A potential solution here is demand-responsive transport (DRT). This is where vehicles alter their routes each journey based on demand, rather than have a fixed route or timetable.
DRT can similarly be applied to travellers with mobility issues, points out Claps. “Instead of paying to equip every bus with the necessary facilities, you can organise transport with special access features on demand.”
Additionally, more authorities are promoting public transport as a more sustainable way to travel and are incentivising this option by lowering costs. This is having a knock-on effect of making public transport more affordable.
In Germany, cities such as Augsburg have introduced a flat-fee monthly ticket that offers unlimited travel on buses, trains, rental bikes and car-sharing services, while this summer, the country is offering travellers a €9 monthly ticket for unlimited local and national rail services during July and August.
There is no quick fix to the challenge of connecting the world via transportation, but small steps can be a great place to start and offer positive returns. For example, when a World Bank-funded road programme improved connectivity to remote villages in Morocco, 20 per cent more children went to school, including 7.4 per cent more girls.
Internet access is twice as high in urban homes as rural ones.
Mobile internet subscribers now reach almost 4.2 billion globally.
Six per cent of the world’s population lives in areas without mobile broadband coverage.
In low-income countries, the percentage of people underserved and unserved by internet connectivity is 79 per cent.
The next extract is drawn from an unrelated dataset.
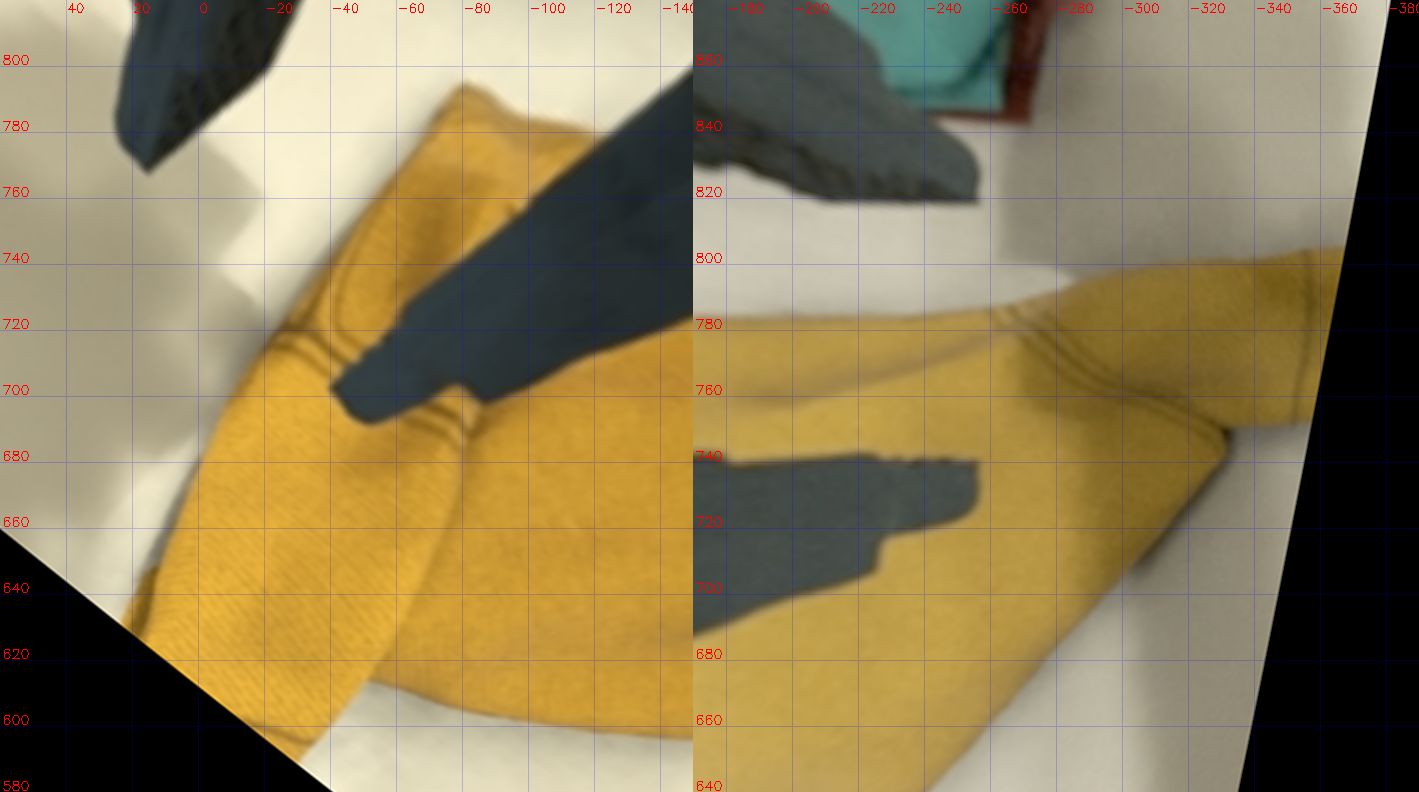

In middle income countries, it’s 43 per cent, and 10 per cent in high income countries.
The number of people connected to tier 1+ clean energy mini-grids more than doubled between 2010 and 2019 to 11 million people. Off-grid solutions have grown even faster, with access to tier 1+ solar home systems expanding fourfold between 2010 and 2019 to 28 million people.
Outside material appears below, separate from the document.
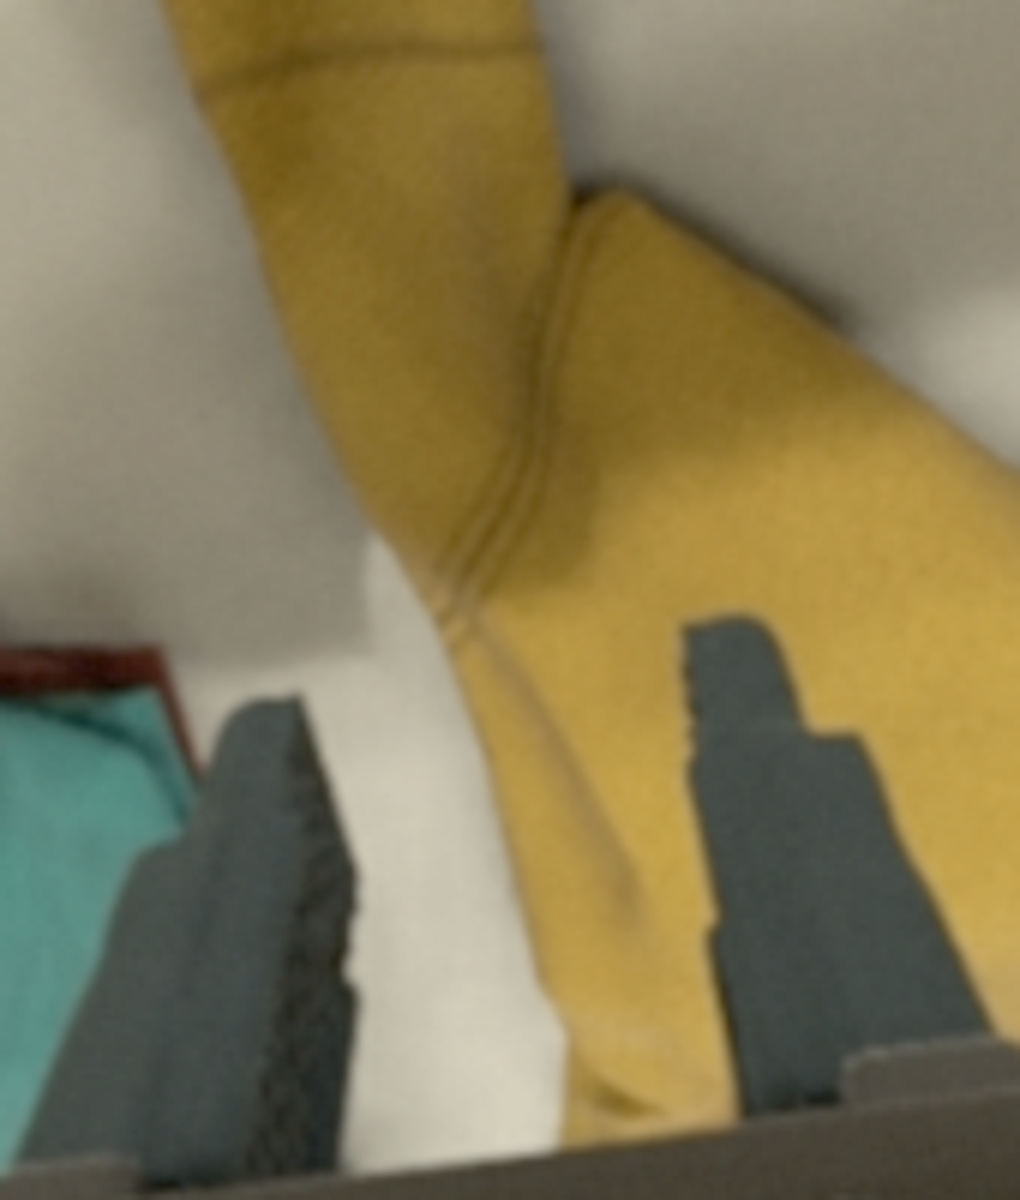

Sub-Saharan Africa’s share of the global population without electricity jumped to 77 per cent in 2020 from 71 per cent in 2018.
One in three Africans (568 million) don’t have access to electricity, often resorting to using kerosene or spending hours in darkness.
Nine per cent of UK households had no digital equipment or connection in 2020. In a February 2021 study, 1.78 million school children were found to have no internet connection and 880,000 households only had a mobile internet connection.
Of those not connected, fewer than 4,000 people worldwide are in the high-income bracket; 50.4 per cent of the unconnected come from low-income households and 49.5 per cent from middle-income households.
While 3 per cent of the world’s urban areas have no connectivity, in rural areas electricity connectivity only reaches 82.7 per cent of people.
In 2009, 1.16 billion people were lacking access to electricity.
Broadly speaking, access to safe drinking water is correlated with wealth – in general, access to safe drinking water is more common in countries with higher levels of socio-economic development. Within a given country, access to clean water is greater in the wealthier states/provinces/cities. Within a given city or town, greater access to clean water is found in households with higher levels of income and education.